Department of Legal Medicine, Osaka City University Medical School, Asahi-machi 1-4-3, Abeno, Osaka, 545-8585, Japan.
Int J Legal Med. 2012 Jul;126(4):581-7. doi: 10.1007/s00414-012-0698-2. Epub 2012 May 3.
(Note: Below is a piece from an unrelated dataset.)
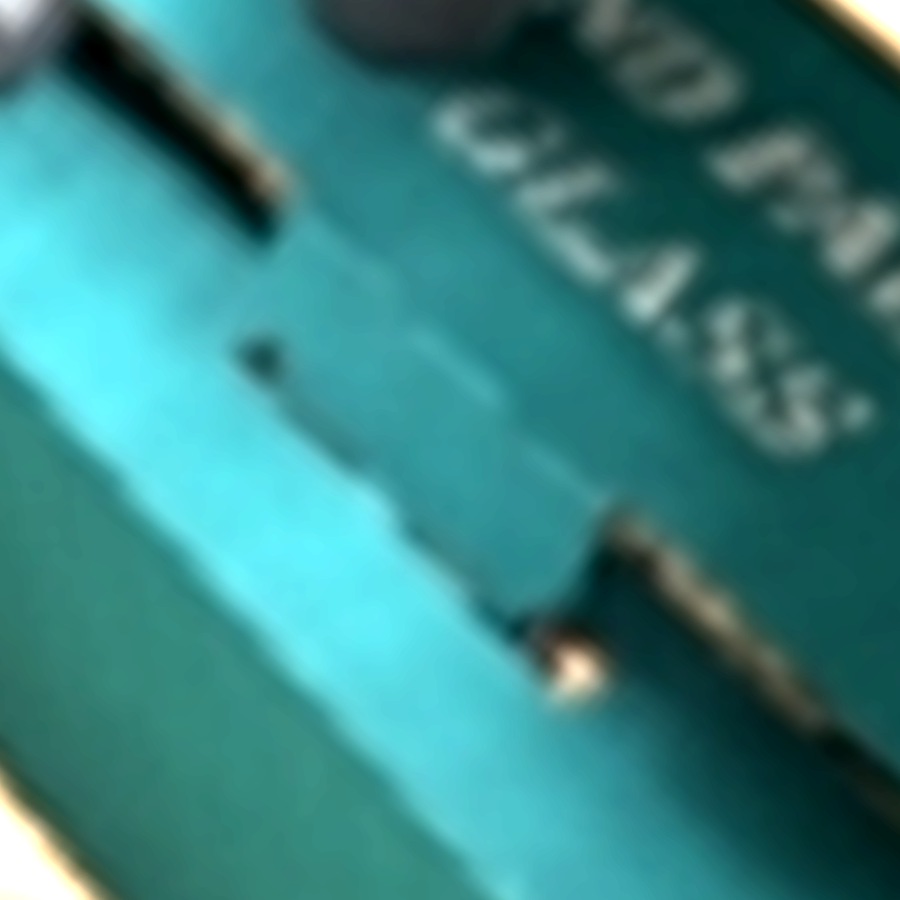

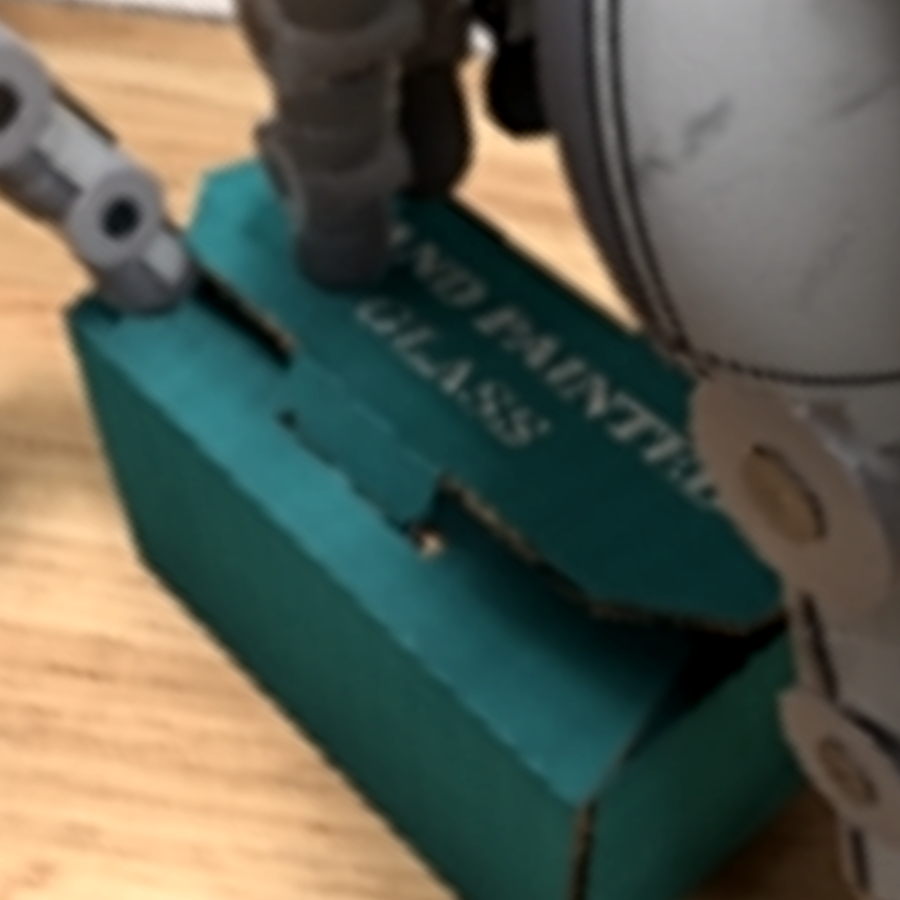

Drowning involves complex fatal factors, including asphyxiation and electrolyte/osmotic disturbances, as well as hypothermia in cold water. The present study investigated the molecular pathology of pulmonary injury due to drowning, using lung specimens from forensic autopsy cases of drowning (n = 21), acute mechanical asphyxia due to neck compression and smothering (n = 24), and hypothermia (cold exposure, n = 11), as well as those of injury (n = 23), intoxication (n = 13), fire fatality (n = 18), and acute cardiac death (n = 9) for comparison. TaqMan real-time reverse transcription polymerase chain reaction was used to quantify messenger RNA (mRNA) expressions of pulmonary surfactant-associated proteins A and D (SP-A and SP-D), tumor necrosis factor (TNF)-α, interleukin (IL)-1β, and IL-10. SP-A and SP-D mRNA levels were lower for drowning, mechanical asphyxiation, fire fatality, and acute cardiac deaths than for hypothermia and injury. TNF-α, IL-1β, and IL-10 mRNA levels were higher for drowning or for drowning and injury than for other groups; there was no significant difference between fire fatality, involving airway injury due to inhalation of hot/irritant gases, and other control groups. These observations suggest characteristic molecular biological patterns of pulmonary injury involving suppression of pulmonary surfactants and activation of early-phase mediators of inflammation in drowning, with high mRNA expression levels of pulmonary surfactants in fatal hypothermia; however, there was no significant difference among these markers in immunohistochemical detection, except for SP-A. These mRNA expressions can be used as markers of pulmonary injury to assist in investigations of the pathophysiology of drowning and fatal hypothermia in combination with other biochemical and biological markers.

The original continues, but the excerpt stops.